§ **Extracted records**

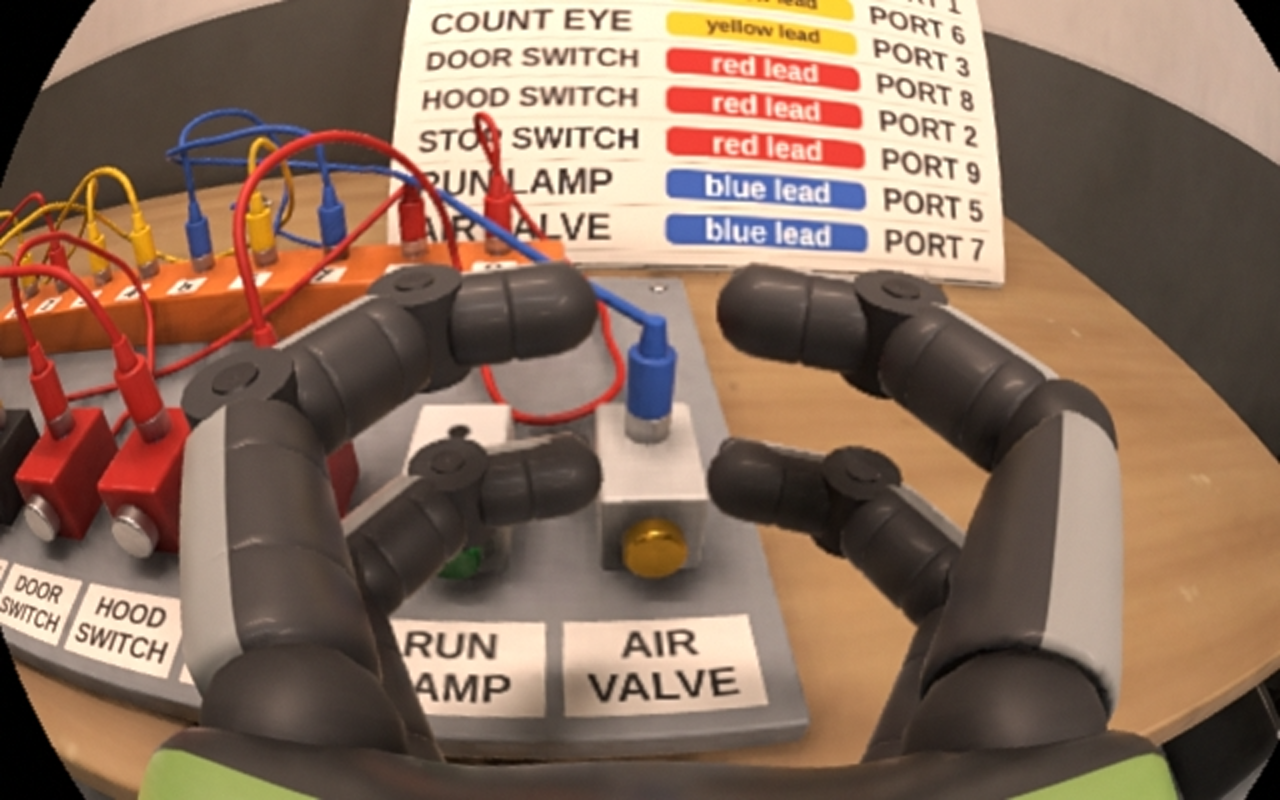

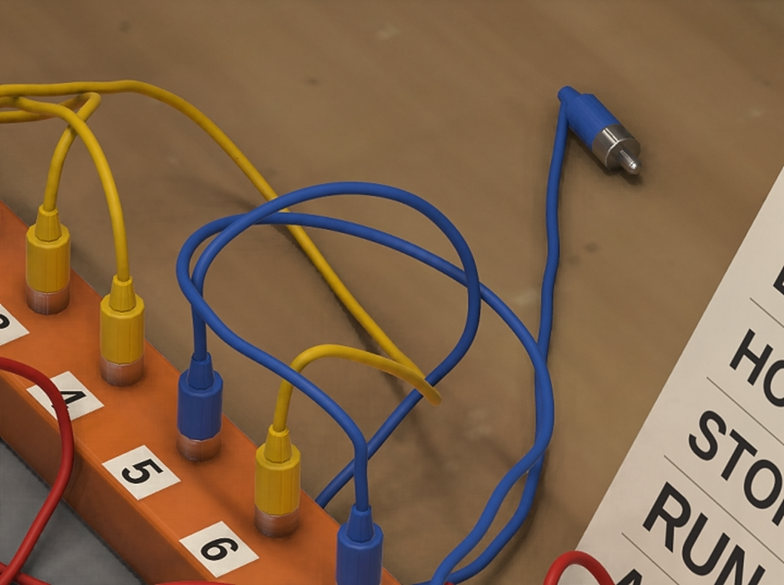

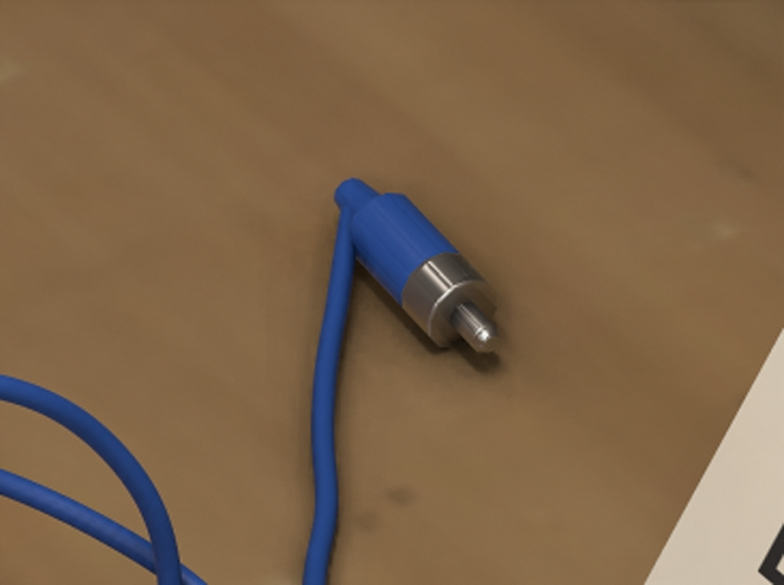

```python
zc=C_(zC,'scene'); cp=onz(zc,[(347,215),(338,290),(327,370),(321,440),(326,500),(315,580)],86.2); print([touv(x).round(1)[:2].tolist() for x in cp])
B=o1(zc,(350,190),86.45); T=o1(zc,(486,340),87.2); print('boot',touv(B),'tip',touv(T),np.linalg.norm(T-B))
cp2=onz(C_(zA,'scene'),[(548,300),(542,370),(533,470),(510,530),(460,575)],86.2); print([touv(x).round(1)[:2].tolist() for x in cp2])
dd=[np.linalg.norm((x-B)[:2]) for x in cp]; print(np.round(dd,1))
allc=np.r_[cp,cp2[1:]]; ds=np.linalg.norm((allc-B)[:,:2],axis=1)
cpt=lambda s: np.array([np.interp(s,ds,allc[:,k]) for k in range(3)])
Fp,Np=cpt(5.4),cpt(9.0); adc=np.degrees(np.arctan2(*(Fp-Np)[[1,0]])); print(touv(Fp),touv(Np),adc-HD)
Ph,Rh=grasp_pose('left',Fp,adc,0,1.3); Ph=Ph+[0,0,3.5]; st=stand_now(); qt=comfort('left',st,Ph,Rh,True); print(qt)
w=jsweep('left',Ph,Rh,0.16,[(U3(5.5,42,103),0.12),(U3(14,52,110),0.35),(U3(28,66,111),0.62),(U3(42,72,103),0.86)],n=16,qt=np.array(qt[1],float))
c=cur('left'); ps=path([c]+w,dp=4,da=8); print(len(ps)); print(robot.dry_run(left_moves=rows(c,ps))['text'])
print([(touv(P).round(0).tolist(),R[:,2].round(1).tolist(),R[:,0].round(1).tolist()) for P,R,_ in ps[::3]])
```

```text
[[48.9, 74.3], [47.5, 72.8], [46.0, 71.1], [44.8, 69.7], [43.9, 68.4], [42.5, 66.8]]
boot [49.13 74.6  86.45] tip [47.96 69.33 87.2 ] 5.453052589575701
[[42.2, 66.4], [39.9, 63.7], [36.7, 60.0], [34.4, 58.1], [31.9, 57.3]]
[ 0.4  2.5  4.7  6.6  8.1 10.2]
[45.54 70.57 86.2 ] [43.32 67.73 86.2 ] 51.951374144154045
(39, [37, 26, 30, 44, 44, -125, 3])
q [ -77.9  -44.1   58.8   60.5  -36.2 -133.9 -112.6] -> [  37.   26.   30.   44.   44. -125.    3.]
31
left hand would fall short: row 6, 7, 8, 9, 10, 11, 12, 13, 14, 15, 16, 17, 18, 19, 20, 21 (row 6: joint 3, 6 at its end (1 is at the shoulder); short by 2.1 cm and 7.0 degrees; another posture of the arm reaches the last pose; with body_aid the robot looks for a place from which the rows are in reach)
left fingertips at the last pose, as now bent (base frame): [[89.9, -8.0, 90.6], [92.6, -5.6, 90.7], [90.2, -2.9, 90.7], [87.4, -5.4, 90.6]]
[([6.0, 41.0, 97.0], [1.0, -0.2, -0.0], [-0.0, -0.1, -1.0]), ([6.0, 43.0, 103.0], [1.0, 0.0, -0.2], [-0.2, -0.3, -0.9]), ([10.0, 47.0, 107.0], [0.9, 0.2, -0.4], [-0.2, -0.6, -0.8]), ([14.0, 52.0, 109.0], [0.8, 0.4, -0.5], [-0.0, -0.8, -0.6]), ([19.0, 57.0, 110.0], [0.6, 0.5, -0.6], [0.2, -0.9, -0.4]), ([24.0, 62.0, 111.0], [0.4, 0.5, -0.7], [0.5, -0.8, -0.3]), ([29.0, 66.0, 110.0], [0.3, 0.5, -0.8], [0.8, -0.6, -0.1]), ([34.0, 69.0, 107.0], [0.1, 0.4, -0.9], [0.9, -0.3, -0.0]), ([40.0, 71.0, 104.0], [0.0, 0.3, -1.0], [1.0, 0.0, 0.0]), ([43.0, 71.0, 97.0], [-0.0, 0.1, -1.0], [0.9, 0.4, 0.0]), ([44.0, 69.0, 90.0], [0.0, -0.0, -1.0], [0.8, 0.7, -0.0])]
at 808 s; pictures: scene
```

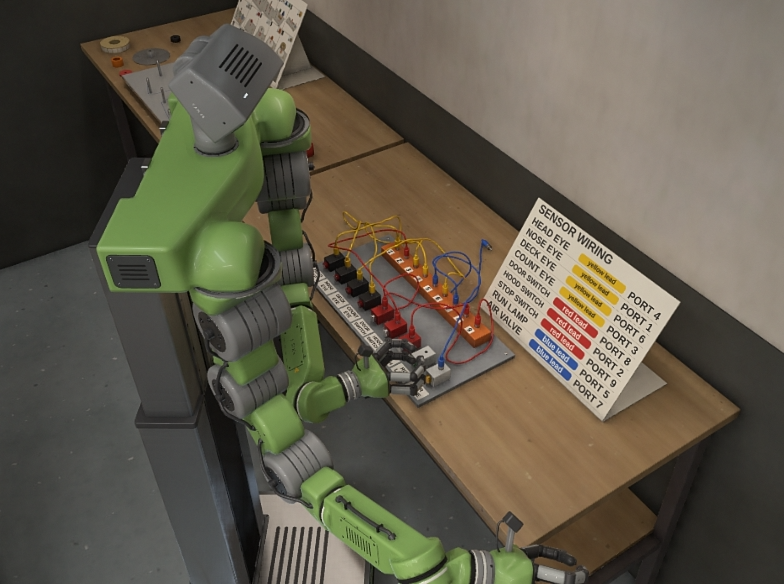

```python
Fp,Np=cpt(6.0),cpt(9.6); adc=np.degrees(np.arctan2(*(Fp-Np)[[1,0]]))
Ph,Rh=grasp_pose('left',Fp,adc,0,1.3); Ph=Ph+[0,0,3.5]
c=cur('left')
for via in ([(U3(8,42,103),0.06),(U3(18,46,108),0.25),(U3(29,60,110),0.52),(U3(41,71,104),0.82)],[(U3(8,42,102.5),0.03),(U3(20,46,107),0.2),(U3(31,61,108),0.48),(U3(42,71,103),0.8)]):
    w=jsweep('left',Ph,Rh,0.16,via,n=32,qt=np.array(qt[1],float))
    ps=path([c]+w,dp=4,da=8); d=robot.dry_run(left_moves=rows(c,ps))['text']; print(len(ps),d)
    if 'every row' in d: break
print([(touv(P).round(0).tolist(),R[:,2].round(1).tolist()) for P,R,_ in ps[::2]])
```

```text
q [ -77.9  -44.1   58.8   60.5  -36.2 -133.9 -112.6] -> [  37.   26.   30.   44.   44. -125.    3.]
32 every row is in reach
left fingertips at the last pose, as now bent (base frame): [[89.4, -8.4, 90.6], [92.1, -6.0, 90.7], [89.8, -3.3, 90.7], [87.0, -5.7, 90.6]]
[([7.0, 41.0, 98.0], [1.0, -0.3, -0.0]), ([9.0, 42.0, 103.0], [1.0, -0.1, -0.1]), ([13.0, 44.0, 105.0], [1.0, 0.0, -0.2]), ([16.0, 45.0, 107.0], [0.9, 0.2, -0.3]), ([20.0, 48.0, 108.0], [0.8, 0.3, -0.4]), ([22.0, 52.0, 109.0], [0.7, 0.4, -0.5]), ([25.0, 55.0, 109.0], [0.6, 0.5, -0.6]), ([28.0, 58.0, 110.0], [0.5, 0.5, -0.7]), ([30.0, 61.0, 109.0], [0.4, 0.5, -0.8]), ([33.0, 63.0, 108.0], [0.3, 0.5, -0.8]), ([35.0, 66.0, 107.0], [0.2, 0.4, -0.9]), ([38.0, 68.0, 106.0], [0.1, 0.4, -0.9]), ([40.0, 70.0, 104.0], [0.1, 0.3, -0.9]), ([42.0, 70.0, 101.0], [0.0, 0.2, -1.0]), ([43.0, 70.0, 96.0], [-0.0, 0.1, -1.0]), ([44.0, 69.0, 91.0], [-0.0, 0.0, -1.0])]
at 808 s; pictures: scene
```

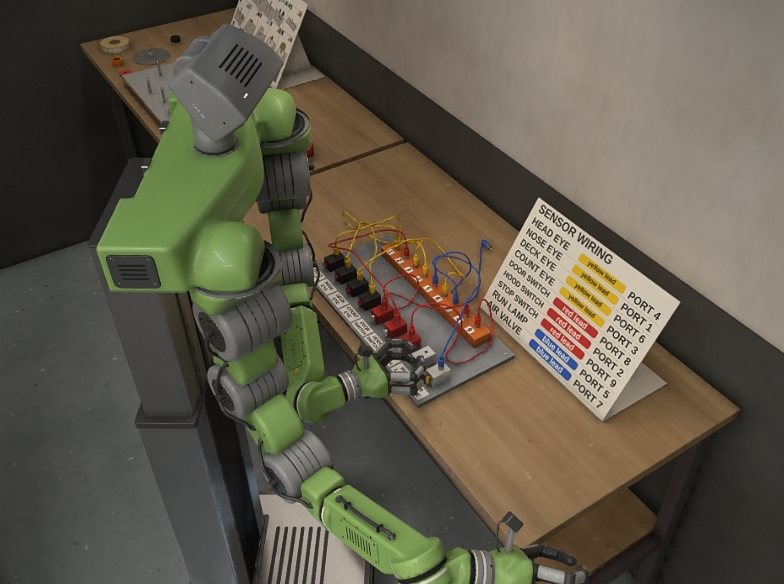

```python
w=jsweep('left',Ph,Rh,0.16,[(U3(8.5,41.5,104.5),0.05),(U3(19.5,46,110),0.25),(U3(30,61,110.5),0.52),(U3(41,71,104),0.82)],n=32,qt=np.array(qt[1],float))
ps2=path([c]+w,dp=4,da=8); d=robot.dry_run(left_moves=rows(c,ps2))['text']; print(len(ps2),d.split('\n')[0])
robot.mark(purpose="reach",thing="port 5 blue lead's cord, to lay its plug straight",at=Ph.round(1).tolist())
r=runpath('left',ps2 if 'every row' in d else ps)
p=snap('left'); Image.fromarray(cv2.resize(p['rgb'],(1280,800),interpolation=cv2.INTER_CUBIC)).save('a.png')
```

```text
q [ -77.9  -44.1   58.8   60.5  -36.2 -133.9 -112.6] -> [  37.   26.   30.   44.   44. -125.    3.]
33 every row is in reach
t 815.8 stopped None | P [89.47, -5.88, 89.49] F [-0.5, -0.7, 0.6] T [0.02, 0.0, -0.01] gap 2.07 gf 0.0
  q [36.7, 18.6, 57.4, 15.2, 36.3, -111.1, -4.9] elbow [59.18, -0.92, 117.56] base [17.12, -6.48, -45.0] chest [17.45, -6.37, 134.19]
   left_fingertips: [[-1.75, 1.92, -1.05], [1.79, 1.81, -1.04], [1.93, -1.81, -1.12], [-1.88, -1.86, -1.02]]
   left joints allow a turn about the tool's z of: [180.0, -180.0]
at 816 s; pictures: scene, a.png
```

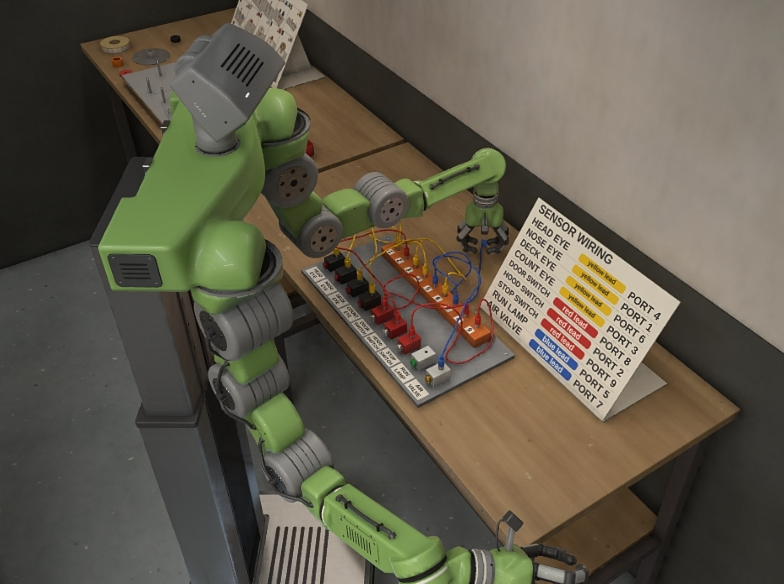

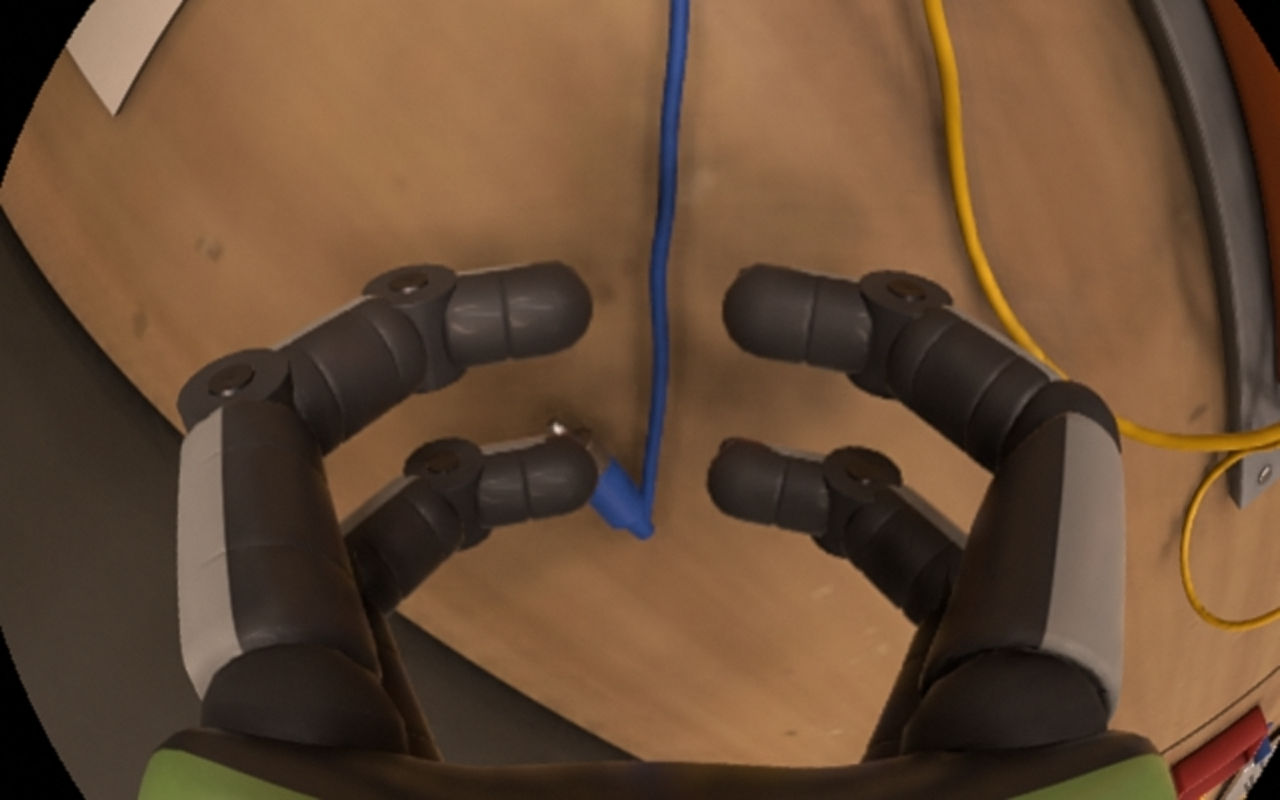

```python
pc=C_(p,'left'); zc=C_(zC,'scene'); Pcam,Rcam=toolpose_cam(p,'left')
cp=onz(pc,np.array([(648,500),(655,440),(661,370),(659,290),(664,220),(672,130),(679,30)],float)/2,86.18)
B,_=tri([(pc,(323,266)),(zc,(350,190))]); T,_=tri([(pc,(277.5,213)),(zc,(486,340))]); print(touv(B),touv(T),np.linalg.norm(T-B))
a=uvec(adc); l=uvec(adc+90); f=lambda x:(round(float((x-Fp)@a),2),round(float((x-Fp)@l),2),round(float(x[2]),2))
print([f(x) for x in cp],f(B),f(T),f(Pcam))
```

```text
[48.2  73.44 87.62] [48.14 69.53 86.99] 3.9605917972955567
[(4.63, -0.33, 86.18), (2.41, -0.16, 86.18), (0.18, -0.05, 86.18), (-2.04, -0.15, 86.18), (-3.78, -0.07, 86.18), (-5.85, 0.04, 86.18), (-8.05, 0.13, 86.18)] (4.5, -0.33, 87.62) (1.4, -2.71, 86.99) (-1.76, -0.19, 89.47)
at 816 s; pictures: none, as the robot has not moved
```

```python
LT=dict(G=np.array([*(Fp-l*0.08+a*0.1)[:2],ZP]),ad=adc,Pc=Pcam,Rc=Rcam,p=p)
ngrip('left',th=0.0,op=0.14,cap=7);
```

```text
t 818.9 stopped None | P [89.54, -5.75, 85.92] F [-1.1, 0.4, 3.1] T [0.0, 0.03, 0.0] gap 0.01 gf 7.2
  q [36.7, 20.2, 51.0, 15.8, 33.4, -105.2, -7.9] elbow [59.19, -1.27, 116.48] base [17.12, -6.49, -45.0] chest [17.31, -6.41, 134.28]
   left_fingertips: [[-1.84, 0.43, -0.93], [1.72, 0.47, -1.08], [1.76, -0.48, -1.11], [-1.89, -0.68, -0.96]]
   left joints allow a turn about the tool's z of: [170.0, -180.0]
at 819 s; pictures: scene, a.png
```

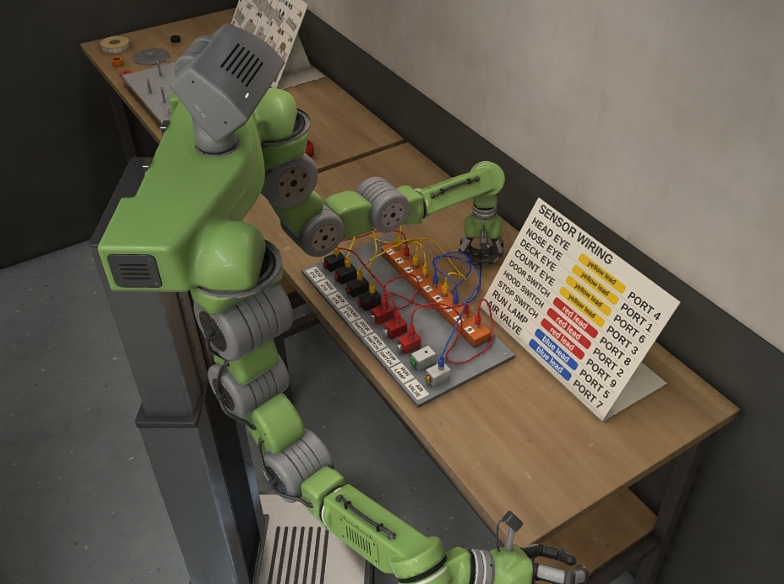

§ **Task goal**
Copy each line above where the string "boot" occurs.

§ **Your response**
B=o1(zc,(350,190),86.45); T=o1(zc,(486,340),87.2); print('boot',touv(B),'tip',touv(T),np.linalg.norm(T-B))
boot [49.13 74.6  86.45] tip [47.96 69.33 87.2 ] 5.453052589575701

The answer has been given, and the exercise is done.